Search

How health care system in Pakistan can learn from standard formed by Punjab

admin 03:34 PM, 8 Jan, 2014

Primary healthcare remains an essential component and game shifter in the future provision of healthcare. The Millennium Development Goals outlined by the World Health Organization continue to be the roadmap for primary healthcare.

A recent document by Punjab Developed Social Services Program has created minimum service delivery standards for primary and secondary health care in Punjab. This document is an extension of previous attempts made to standardize systems of care delivery. However, there is much more needed here. Based on the Health for All Declaration, this document is worth reviewing to understand the overall progress in the primary healthcare system and how it has evolved.

So what is this particular document referring to? It is interesting to note the of the eight millennial development goals, three pertain to health directly. Furthermore, eight of the 18 targets, while 18 of the 48 indicators also directly link to health and health care delivery.

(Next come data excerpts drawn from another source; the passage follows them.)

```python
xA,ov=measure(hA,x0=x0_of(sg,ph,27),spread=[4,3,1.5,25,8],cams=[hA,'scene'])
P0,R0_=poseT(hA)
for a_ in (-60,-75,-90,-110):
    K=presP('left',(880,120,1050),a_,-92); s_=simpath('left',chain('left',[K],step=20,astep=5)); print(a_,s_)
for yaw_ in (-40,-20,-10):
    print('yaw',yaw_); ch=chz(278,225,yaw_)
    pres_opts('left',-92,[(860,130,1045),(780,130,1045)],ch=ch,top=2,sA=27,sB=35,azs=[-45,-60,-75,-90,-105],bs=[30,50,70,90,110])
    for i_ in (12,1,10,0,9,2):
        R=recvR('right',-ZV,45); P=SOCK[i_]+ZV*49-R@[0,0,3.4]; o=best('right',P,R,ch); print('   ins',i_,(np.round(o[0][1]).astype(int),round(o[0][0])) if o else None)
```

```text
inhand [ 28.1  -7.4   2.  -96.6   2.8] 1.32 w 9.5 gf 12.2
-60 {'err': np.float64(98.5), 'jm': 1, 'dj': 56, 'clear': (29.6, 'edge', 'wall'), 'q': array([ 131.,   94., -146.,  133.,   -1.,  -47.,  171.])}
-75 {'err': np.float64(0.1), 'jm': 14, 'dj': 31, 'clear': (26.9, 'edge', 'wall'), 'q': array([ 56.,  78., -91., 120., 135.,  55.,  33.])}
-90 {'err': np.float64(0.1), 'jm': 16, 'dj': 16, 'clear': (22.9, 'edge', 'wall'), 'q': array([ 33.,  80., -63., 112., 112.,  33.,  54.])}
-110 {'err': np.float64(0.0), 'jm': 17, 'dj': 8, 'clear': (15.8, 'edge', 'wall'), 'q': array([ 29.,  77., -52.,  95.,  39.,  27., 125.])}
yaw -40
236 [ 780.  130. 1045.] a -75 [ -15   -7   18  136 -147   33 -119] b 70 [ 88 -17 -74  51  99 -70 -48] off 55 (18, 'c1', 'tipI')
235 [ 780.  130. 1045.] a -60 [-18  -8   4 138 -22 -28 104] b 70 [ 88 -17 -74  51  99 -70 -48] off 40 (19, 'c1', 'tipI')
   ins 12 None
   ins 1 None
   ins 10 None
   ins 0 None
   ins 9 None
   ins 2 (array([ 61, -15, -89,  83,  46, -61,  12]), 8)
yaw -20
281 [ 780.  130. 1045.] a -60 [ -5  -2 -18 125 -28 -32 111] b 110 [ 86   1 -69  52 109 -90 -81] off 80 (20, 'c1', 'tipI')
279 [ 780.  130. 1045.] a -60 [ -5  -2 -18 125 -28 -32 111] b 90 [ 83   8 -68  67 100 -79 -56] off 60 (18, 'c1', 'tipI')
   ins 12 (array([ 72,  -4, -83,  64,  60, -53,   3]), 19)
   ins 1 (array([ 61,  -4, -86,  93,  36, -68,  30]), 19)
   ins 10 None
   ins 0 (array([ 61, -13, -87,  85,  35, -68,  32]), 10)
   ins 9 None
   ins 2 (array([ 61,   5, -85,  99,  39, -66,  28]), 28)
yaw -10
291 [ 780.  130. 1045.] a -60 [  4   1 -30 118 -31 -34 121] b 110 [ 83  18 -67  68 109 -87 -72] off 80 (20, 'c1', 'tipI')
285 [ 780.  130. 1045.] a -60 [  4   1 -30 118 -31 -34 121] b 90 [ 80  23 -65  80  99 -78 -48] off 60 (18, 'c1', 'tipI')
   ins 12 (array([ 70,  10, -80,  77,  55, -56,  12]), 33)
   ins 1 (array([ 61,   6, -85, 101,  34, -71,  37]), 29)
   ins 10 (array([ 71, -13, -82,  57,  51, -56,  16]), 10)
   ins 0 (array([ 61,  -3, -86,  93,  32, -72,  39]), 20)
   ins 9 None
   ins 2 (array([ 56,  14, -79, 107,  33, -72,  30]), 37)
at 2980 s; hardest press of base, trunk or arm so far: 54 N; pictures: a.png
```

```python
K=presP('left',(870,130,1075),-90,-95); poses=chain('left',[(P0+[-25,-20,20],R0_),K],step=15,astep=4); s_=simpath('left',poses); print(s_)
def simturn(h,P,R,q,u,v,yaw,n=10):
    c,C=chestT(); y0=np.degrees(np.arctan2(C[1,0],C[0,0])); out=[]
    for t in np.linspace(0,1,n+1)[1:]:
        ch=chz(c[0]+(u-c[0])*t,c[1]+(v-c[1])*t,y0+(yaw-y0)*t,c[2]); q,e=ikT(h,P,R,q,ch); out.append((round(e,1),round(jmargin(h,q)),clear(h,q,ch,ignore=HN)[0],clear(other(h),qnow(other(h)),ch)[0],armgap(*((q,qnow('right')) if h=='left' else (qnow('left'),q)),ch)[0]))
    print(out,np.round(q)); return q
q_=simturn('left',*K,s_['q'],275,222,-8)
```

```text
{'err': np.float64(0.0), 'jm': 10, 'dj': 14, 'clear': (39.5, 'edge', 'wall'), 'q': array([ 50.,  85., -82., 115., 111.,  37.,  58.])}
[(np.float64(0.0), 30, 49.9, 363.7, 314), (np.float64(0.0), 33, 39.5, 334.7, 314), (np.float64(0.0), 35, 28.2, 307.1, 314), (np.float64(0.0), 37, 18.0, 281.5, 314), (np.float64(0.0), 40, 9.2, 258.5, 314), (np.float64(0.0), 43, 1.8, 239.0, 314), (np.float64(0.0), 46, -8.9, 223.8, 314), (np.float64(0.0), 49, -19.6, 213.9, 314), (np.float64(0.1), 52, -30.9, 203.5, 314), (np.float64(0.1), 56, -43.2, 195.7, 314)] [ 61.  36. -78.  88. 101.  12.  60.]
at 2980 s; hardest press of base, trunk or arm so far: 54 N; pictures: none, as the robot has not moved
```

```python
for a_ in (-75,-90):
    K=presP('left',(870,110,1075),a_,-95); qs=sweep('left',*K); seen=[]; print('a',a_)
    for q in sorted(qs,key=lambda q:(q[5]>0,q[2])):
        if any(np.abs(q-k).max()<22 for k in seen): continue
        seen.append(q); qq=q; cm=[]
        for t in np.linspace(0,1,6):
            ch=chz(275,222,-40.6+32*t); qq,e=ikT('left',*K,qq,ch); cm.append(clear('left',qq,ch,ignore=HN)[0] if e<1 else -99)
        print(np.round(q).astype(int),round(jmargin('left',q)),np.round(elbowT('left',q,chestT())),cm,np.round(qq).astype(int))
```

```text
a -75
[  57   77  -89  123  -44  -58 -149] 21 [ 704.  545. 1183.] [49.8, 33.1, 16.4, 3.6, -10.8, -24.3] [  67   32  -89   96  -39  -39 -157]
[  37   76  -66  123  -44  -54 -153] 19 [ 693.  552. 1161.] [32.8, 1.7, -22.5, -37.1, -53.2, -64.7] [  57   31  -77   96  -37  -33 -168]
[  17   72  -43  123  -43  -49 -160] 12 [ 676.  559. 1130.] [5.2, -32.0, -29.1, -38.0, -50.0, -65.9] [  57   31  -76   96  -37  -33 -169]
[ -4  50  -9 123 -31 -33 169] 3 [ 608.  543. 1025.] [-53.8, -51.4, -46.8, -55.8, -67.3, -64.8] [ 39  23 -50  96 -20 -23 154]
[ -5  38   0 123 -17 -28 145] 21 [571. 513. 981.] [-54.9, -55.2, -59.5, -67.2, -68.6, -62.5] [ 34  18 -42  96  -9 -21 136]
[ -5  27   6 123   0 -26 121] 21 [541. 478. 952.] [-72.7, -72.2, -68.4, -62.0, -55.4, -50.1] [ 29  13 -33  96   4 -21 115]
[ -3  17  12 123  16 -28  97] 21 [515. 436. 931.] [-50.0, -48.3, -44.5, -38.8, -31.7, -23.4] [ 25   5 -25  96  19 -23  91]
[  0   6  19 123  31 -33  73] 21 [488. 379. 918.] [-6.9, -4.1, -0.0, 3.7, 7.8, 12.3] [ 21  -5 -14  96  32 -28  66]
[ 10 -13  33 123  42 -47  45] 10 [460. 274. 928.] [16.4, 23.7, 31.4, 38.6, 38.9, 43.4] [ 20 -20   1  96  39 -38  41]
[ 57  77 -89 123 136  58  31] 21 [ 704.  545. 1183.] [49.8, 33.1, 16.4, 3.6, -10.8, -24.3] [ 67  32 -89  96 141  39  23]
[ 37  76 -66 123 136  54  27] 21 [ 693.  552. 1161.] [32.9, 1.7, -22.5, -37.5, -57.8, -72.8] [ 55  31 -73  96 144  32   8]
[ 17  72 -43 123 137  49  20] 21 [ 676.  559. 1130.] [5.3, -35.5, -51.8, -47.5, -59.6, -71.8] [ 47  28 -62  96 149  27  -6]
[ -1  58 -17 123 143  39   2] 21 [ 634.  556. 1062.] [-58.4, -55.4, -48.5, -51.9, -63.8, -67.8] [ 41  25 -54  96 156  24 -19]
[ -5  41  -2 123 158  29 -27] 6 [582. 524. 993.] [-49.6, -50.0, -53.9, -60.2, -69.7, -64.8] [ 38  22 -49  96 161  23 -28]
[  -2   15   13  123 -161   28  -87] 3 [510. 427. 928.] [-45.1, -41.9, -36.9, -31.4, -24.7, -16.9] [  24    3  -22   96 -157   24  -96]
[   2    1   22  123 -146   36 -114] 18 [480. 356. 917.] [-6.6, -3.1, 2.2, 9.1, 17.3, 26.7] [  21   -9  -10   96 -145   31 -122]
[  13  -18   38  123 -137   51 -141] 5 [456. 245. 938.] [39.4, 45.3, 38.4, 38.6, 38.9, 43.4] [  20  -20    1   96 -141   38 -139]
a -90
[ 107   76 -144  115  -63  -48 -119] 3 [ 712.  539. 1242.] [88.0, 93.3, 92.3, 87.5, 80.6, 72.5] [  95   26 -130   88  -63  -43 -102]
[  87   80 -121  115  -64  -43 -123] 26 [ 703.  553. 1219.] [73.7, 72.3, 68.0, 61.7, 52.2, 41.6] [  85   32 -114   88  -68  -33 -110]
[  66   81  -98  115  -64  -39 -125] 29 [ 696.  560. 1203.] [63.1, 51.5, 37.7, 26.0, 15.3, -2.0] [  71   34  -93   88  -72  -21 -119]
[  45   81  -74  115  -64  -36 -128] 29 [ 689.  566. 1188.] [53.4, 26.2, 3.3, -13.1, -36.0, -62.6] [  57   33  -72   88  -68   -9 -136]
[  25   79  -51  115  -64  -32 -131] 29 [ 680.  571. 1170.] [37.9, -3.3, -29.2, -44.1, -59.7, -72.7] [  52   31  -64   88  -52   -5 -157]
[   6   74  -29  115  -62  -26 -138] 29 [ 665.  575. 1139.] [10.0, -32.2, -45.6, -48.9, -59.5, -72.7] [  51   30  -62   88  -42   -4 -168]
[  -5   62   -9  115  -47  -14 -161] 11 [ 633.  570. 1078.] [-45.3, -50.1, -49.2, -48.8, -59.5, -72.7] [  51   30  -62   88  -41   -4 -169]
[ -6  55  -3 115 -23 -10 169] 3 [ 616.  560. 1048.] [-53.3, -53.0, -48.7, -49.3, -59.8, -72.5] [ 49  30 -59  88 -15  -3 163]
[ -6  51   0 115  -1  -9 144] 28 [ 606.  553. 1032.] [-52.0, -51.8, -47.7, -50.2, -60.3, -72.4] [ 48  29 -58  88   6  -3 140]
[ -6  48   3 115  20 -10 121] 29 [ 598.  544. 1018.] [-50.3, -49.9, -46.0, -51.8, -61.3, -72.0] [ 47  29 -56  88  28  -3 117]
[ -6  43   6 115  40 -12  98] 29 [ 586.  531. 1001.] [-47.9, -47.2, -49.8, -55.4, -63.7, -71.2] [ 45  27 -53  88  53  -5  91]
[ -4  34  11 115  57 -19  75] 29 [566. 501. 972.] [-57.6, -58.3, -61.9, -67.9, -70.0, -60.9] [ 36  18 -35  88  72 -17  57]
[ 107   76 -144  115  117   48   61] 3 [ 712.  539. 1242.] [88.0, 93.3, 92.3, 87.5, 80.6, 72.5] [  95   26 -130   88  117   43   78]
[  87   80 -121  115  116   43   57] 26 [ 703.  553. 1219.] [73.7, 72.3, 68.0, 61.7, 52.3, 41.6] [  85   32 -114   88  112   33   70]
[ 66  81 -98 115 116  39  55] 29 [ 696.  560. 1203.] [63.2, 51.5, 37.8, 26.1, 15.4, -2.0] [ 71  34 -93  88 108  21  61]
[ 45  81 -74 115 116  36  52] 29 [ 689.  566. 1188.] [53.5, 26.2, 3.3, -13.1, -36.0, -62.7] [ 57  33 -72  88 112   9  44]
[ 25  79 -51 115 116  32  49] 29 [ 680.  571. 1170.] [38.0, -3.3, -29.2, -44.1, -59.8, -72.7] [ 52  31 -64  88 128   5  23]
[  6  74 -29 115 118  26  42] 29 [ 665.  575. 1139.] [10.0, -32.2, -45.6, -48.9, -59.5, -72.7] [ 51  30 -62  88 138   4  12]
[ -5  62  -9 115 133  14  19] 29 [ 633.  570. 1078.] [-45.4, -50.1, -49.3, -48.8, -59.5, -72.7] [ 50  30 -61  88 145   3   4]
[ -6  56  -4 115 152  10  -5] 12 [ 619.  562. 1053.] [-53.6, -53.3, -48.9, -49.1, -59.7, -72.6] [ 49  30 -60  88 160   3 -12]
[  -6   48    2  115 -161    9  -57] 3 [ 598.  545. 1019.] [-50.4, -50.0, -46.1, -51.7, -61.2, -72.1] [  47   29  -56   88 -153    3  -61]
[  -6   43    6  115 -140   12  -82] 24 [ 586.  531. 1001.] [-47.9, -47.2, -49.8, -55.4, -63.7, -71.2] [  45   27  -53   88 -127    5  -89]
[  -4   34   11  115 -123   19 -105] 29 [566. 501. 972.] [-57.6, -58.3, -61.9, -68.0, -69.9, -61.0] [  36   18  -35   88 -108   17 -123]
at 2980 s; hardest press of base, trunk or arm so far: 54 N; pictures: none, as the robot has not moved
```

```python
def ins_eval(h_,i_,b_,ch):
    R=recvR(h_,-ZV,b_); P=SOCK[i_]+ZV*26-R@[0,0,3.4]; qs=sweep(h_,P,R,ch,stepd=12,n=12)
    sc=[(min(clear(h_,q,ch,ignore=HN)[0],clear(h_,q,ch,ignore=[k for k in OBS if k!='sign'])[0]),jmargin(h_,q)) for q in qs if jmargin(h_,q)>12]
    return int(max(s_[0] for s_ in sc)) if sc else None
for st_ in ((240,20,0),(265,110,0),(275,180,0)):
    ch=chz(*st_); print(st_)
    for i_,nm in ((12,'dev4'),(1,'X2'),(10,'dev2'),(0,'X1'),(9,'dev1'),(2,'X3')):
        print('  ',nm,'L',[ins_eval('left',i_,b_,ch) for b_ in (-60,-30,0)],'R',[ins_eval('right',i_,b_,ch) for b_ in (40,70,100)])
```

Primary health care concept picked up its pace in the 1970s after the alma mater declaration indicating primary health care as the exclusive medium to provide health for all. Here the burden of disease can be the most important indicator directing strategizing resources and access to all. The standards which will govern the use of these resources for many years had remained ambiguous. The creation of MSDS or minimum service delivery standards can be the missing component in ensuring provision of quality care, and will help unify the different efforts by various stakeholders working in the health care sector.

Unfortunately, the very standard that can help channel these directives is outdated. The last statistics of Burden of Disease date back to 1996, where 40% of the total BOD was linked to communicable diseases in poverty stricken areas. Among these causes were included tuberculosis, malaria, vaccine preventable conditions including polio, reproductive health problems. Non-communicable diseases hold a major share of nutritional deficiencies.

It is very difficult to assume how much the BOD has changed during the years. With over two decades old information to guide us, we are pretty much lost and blind in creating any healthcare strategy without risking a miss.

This perhaps is the biggest flaw in the theoretical framework, which limits the strategic fortitude of the implementations suggested in the document.

  • What is encouraging is that the researchers tried to bridge this gap by involving more health care professionals in creating the MSDS. This strategy has helped highlight many of the current challenges faced by primary healthcare systems in the region, which in turn have influenced the modification of MSDS, since these have been developed by considering many of the international health standards.

The research has helped identify the key primary health care setups, including

  1. outreach and community based activities

  2. Basic Health Units (BHUs) and Rural Health Centres (RHC)

  3. Secondary Health Care services of Tehsil Headquarters Hospital and District Headquarters Hospitals

  4. Tertiary Care hospitals

The document has listed down suggested in terms of allocation, infrastructure and building of new primary health care centers in non-access areas. It has also suggested the introduction and expansion of the healthcare workforce and integration of health management information systems.

The document is a must read for every health care professional to understand and appreciate the efforts carried out to improve the quality of healthcare service delivery. Similar attempts and actions should be taken by other provincial governments ensure attainment of millennial development goals.